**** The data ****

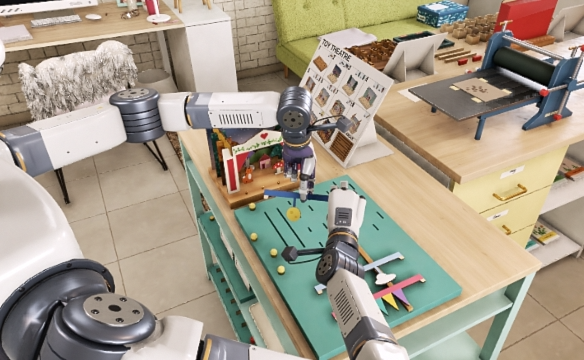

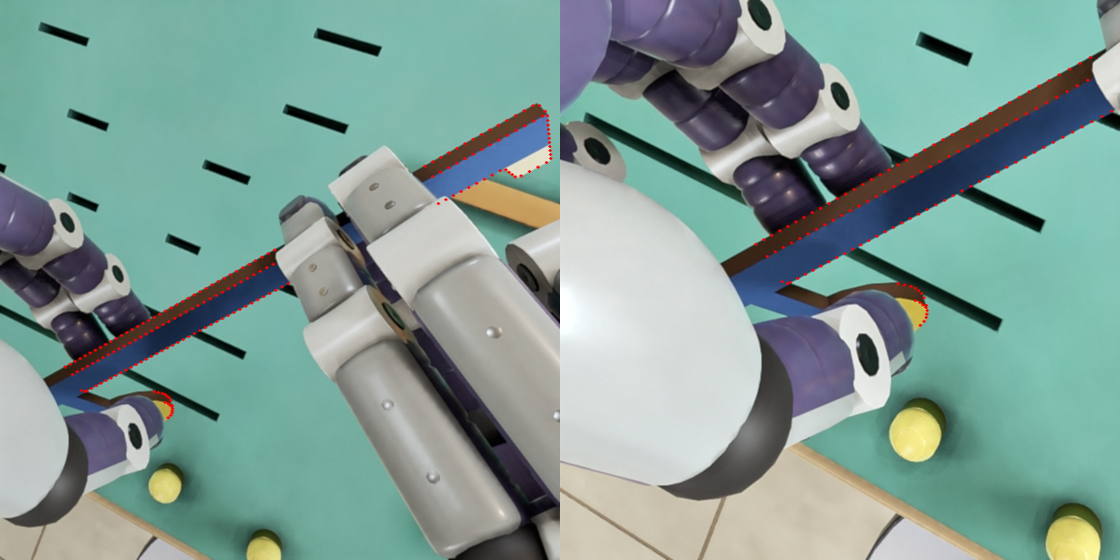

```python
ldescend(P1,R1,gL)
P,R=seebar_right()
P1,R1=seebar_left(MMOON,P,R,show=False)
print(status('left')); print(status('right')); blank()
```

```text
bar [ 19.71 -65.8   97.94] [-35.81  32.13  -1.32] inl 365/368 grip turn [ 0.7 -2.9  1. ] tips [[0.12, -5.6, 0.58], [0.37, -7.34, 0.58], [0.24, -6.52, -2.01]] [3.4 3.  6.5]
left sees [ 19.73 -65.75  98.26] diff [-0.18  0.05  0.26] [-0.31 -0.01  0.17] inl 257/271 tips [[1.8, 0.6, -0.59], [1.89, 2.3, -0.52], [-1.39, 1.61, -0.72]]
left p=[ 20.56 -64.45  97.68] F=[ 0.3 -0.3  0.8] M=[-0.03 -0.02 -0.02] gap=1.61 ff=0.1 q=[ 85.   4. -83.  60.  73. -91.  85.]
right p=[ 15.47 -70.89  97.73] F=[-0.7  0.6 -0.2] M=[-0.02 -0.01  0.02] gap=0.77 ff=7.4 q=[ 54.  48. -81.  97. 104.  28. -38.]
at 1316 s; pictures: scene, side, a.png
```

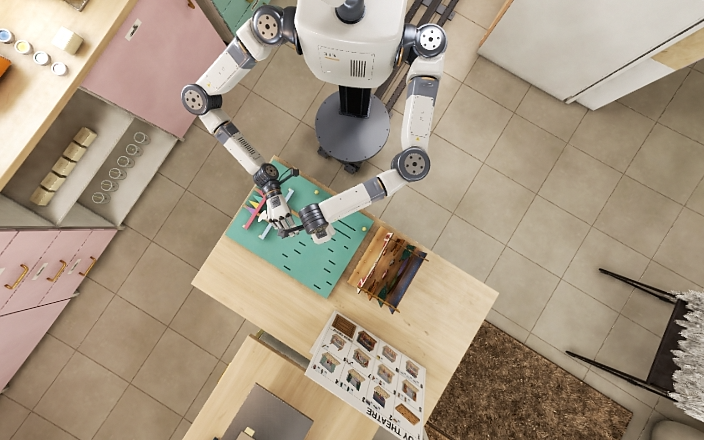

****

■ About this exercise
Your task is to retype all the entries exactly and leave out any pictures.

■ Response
```python
ldescend(P1,R1,gL)
P,R=seebar_right()
P1,R1=seebar_left(MMOON,P,R,show=False)
print(status('left')); print(status('right')); blank()
```

```text
bar [ 19.71 -65.8   97.94] [-35.81  32.13  -1.32] inl 365/368 grip turn [ 0.7 -2.9  1. ] tips [[0.12, -5.6, 0.58], [0.37, -7.34, 0.58], [0.24, -6.52, -2.01]] [3.4 3.  6.5]
left sees [ 19.73 -65.75  98.26] diff [-0.18  0.05  0.26] [-0.31 -0.01  0.17] inl 257/271 tips [[1.8, 0.6, -0.59], [1.89, 2.3, -0.52], [-1.39, 1.61, -0.72]]
left p=[ 20.56 -64.45  97.68] F=[ 0.3 -0.3  0.8] M=[-0.03 -0.02 -0.02] gap=1.61 ff=0.1 q=[ 85.   4. -83.  60.  73. -91.  85.]
right p=[ 15.47 -70.89  97.73] F=[-0.7  0.6 -0.2] M=[-0.02 -0.01  0.02] gap=0.77 ff=7.4 q=[ 54.  48. -81.  97. 104.  28. -38.]
at 1316 s; pictures: scene, side, a.png
```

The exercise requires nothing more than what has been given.